Recommended in Orlando, Florida on September 6, 2024.
Footnotes
This Report & Recommendation (“R&R”) cites to material that has been filed under seal. However, consistent with Judge Berger's prior statement that proceedings in this Court are public and court filings are matters of public record, this R&R has been filed publicly. (Doc. 1201 at 1 n.2.)
Peerless appears to have received a litigation hold letter from its counsel on May 23, 2017; however, the contents of that letter are privileged and were redacted. (Def.

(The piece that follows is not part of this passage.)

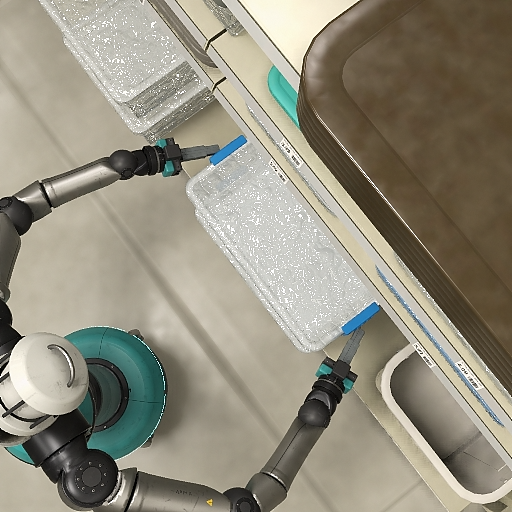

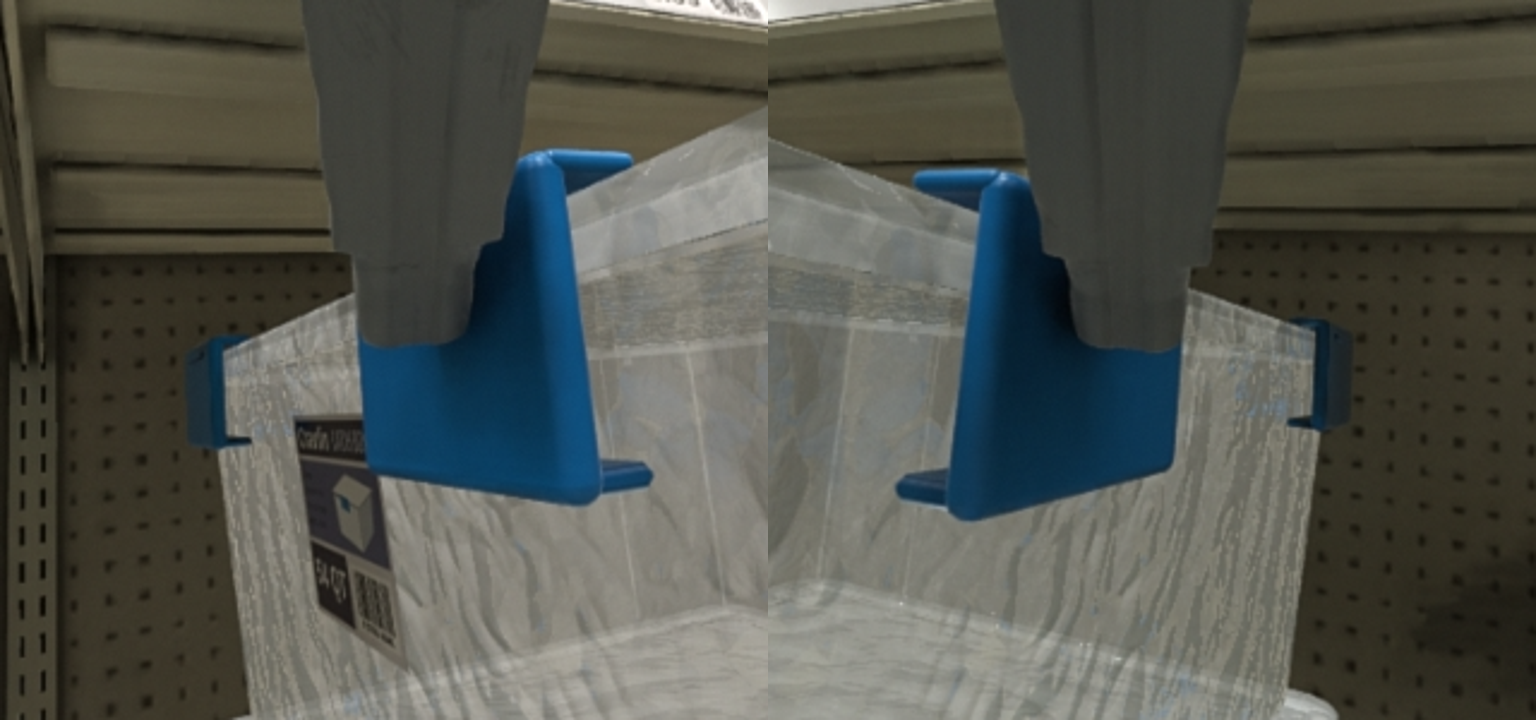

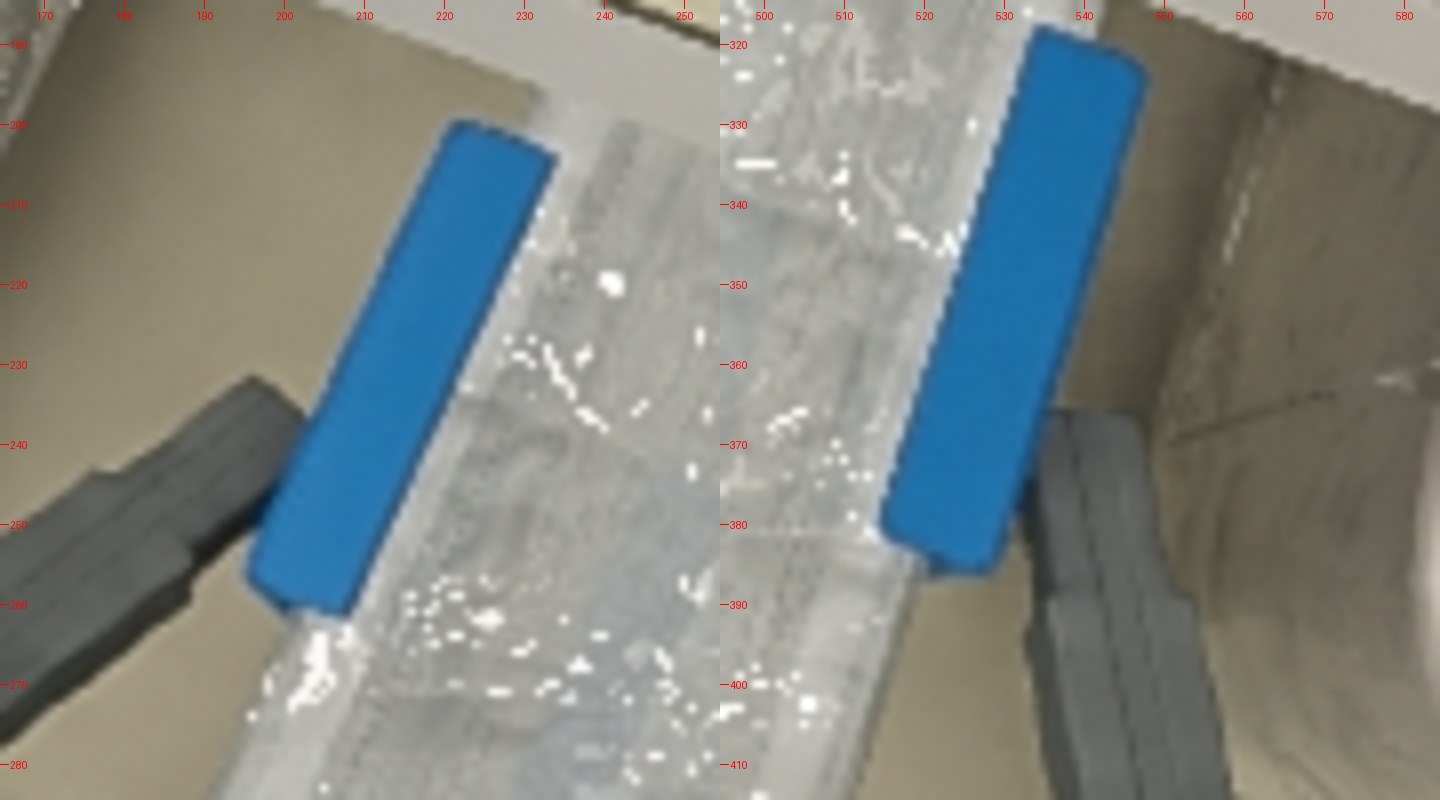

Ex. 8 at Doc. 1347-2.) Thus, the undersigned cannot discern whether Peerless was told to retain the rated CDRs (Tr. 152:10–14), and the undersigned does not attribute any value to the purported litigation hold letter.
The Court may take judicial notice of “a fact that is not subject to reasonable dispute because it ... can be accurately and readily determined from sources whose accuracy cannot reasonably be questioned.” Fed. R. Evid. 201(b)(2). The Court takes judicial notice of filings on its docket. See Fed. R. Evid. 201(c)(1); United States. v. Clayton, No. 3:16-cv-404-J-34MCR, 2020 WL 3428065, at *2 n.2 (M.D. Fla. June 23, 2020) (taking judicial notice of its own docket).